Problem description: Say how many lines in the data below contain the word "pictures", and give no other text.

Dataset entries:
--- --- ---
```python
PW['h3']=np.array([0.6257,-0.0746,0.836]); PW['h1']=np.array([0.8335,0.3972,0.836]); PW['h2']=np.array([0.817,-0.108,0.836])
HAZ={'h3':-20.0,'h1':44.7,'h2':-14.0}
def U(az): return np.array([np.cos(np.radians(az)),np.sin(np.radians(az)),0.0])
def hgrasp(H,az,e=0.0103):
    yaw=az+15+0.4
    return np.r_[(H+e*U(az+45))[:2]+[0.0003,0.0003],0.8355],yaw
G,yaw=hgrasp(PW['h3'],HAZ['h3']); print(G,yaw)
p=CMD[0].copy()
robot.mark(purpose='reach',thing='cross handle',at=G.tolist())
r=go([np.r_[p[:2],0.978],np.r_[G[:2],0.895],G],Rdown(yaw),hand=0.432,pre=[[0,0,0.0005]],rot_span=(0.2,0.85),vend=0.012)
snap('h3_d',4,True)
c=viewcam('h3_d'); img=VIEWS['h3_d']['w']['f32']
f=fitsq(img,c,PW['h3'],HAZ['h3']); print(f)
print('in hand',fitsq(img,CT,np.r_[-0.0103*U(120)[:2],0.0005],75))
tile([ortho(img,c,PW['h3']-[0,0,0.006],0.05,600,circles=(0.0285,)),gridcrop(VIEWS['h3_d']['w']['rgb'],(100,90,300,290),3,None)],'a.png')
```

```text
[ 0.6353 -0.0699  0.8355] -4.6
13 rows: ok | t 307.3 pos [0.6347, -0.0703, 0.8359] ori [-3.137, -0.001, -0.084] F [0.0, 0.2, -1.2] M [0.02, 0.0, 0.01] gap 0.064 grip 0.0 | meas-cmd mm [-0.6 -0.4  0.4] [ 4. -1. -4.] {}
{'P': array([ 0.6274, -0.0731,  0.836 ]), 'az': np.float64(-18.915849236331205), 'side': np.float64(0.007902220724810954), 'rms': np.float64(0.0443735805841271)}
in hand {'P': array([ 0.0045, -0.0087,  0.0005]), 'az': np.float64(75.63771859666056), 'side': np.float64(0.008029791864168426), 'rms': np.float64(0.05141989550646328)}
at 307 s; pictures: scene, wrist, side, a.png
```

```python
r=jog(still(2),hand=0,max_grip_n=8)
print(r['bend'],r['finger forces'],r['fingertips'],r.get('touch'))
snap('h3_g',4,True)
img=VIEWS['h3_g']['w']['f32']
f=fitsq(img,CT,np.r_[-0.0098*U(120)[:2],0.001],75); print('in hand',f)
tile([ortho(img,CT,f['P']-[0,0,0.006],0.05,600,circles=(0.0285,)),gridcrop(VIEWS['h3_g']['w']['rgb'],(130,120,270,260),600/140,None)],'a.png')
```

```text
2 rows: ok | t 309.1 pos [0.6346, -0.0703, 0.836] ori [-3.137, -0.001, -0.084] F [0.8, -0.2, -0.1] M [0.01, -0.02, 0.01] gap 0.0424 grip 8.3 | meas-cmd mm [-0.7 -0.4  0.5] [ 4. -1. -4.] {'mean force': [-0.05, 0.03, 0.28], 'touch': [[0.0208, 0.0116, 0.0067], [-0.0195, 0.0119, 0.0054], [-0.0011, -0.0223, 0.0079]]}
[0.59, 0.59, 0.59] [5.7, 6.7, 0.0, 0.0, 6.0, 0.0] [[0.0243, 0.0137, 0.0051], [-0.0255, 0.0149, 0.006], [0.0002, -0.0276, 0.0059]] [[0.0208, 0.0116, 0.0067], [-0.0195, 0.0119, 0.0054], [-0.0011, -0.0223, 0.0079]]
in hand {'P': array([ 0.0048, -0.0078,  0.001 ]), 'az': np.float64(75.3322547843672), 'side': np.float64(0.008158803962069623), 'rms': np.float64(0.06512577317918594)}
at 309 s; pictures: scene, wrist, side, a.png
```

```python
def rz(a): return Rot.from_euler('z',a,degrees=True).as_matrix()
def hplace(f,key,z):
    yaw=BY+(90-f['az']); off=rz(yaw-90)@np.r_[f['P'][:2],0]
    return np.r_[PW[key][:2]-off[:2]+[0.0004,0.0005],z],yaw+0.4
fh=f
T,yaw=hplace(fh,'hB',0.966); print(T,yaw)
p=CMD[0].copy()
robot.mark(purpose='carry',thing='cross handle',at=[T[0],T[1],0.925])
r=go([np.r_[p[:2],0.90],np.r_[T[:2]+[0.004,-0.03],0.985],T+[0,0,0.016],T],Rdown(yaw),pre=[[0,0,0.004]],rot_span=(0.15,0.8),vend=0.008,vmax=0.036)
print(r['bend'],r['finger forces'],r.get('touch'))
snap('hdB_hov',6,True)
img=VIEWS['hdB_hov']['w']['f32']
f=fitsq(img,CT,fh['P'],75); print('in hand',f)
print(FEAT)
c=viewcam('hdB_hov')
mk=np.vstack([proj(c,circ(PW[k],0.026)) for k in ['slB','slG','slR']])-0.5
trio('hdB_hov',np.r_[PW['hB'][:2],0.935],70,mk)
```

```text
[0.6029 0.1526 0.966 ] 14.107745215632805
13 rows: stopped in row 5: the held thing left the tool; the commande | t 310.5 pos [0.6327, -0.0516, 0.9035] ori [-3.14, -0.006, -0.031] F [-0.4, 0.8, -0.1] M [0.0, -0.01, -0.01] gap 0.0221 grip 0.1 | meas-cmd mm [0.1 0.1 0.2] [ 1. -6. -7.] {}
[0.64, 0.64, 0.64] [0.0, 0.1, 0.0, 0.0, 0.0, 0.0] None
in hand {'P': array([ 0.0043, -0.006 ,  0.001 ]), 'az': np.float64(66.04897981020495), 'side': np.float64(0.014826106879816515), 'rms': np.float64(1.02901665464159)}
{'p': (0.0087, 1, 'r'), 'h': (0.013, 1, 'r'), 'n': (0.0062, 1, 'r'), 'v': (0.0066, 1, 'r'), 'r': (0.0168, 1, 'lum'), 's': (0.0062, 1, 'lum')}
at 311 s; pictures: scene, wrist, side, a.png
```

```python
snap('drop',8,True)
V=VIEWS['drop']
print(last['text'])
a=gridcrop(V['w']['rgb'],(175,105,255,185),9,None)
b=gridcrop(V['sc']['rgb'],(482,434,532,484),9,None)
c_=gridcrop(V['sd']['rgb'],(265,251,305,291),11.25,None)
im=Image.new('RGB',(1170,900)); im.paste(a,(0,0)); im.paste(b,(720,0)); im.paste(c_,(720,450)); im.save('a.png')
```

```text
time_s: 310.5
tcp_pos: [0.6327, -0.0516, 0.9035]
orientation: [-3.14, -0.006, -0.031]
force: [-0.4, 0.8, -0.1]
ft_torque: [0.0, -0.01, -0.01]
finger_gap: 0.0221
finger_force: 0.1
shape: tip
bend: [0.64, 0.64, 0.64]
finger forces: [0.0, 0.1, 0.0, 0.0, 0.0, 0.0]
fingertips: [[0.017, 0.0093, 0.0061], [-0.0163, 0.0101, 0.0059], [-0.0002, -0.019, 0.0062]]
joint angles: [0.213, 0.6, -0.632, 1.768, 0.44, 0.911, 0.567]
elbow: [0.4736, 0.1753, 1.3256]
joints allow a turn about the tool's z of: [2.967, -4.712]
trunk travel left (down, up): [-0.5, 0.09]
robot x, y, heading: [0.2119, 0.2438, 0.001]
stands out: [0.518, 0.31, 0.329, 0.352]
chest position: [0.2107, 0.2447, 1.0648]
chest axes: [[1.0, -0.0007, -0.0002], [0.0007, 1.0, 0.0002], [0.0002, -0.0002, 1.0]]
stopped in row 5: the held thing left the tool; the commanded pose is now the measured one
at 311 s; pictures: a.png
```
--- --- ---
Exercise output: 4